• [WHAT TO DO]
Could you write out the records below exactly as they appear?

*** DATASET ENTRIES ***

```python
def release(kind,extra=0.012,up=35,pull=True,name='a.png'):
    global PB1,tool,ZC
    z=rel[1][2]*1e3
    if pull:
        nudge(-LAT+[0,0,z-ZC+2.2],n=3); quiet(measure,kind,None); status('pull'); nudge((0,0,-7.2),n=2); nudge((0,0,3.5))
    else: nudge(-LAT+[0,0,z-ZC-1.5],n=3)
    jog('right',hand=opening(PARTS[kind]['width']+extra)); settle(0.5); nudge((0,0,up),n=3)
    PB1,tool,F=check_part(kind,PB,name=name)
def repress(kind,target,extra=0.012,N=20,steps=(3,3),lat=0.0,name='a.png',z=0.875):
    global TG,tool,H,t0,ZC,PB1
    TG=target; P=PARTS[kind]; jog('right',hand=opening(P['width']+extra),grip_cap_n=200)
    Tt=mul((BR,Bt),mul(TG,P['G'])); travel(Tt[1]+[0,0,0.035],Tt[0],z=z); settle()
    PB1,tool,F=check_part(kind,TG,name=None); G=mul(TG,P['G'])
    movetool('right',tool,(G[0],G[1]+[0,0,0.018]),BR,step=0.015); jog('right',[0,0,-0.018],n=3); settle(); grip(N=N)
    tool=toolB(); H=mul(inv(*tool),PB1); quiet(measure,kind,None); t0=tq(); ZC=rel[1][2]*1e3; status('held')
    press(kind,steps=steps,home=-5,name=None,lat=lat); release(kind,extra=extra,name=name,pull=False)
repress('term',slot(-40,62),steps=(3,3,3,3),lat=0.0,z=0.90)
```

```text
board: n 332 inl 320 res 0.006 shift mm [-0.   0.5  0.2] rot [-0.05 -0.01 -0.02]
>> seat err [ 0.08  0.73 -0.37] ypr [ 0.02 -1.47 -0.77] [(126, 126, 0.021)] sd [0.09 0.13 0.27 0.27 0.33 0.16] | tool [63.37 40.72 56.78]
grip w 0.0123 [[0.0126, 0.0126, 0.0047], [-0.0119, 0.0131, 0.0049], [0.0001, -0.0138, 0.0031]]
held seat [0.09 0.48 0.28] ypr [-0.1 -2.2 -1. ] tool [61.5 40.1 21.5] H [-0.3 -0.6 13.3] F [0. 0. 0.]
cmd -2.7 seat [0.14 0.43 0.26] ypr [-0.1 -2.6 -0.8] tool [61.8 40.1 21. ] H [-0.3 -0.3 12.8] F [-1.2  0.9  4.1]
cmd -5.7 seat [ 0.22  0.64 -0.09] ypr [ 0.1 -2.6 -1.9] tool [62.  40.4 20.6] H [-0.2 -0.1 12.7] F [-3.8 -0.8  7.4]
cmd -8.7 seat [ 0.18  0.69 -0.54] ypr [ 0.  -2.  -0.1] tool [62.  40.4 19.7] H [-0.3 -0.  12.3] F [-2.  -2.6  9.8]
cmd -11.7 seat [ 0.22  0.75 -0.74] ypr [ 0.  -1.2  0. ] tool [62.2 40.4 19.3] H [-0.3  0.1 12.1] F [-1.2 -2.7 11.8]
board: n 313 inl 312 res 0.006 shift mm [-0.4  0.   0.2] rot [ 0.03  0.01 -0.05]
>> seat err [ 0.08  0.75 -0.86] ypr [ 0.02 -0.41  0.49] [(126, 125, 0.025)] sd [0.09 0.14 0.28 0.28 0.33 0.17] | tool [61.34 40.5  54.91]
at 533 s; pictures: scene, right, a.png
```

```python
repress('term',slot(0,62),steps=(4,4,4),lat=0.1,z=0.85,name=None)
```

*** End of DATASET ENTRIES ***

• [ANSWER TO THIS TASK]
```python
def release(kind,extra=0.012,up=35,pull=True,name='a.png'):
    global PB1,tool,ZC
    z=rel[1][2]*1e3
    if pull:
        nudge(-LAT+[0,0,z-ZC+2.2],n=3); quiet(measure,kind,None); status('pull'); nudge((0,0,-7.2),n=2); nudge((0,0,3.5))
    else: nudge(-LAT+[0,0,z-ZC-1.5],n=3)
    jog('right',hand=opening(PARTS[kind]['width']+extra)); settle(0.5); nudge((0,0,up),n=3)
    PB1,tool,F=check_part(kind,PB,name=name)
def repress(kind,target,extra=0.012,N=20,steps=(3,3),lat=0.0,name='a.png',z=0.875):
    global TG,tool,H,t0,ZC,PB1
    TG=target; P=PARTS[kind]; jog('right',hand=opening(P['width']+extra),grip_cap_n=200)
    Tt=mul((BR,Bt),mul(TG,P['G'])); travel(Tt[1]+[0,0,0.035],Tt[0],z=z); settle()
    PB1,tool,F=check_part(kind,TG,name=None); G=mul(TG,P['G'])
    movetool('right',tool,(G[0],G[1]+[0,0,0.018]),BR,step=0.015); jog('right',[0,0,-0.018],n=3); settle(); grip(N=N)
    tool=toolB(); H=mul(inv(*tool),PB1); quiet(measure,kind,None); t0=tq(); ZC=rel[1][2]*1e3; status('held')
    press(kind,steps=steps,home=-5,name=None,lat=lat); release(kind,extra=extra,name=name,pull=False)
repress('term',slot(-40,62),steps=(3,3,3,3),lat=0.0,z=0.90)
```

```text
board: n 332 inl 320 res 0.006 shift mm [-0.   0.5  0.2] rot [-0.05 -0.01 -0.02]
>> seat err [ 0.08  0.73 -0.37] ypr [ 0.02 -1.47 -0.77] [(126, 126, 0.021)] sd [0.09 0.13 0.27 0.27 0.33 0.16] | tool [63.37 40.72 56.78]
grip w 0.0123 [[0.0126, 0.0126, 0.0047], [-0.0119, 0.0131, 0.0049], [0.0001, -0.0138, 0.0031]]
held seat [0.09 0.48 0.28] ypr [-0.1 -2.2 -1. ] tool [61.5 40.1 21.5] H [-0.3 -0.6 13.3] F [0. 0. 0.]
cmd -2.7 seat [0.14 0.43 0.26] ypr [-0.1 -2.6 -0.8] tool [61.8 40.1 21. ] H [-0.3 -0.3 12.8] F [-1.2  0.9  4.1]
cmd -5.7 seat [ 0.22  0.64 -0.09] ypr [ 0.1 -2.6 -1.9] tool [62.  40.4 20.6] H [-0.2 -0.1 12.7] F [-3.8 -0.8  7.4]
cmd -8.7 seat [ 0.18  0.69 -0.54] ypr [ 0.  -2.  -0.1] tool [62.  40.4 19.7] H [-0.3 -0.  12.3] F [-2.  -2.6  9.8]
cmd -11.7 seat [ 0.22  0.75 -0.74] ypr [ 0.  -1.2  0. ] tool [62.2 40.4 19.3] H [-0.3  0.1 12.1] F [-1.2 -2.7 11.8]
board: n 313 inl 312 res 0.006 shift mm [-0.4  0.   0.2] rot [ 0.03  0.01 -0.05]
>> seat err [ 0.08  0.75 -0.86] ypr [ 0.02 -0.41  0.49] [(126, 125, 0.025)] sd [0.09 0.14 0.28 0.28 0.33 0.17] | tool [61.34 40.5  54.91]
at 533 s; pictures: scene, right, a.png
```

```python
repress('term',slot(0,62),steps=(4,4,4),lat=0.1,z=0.85,name=None)
```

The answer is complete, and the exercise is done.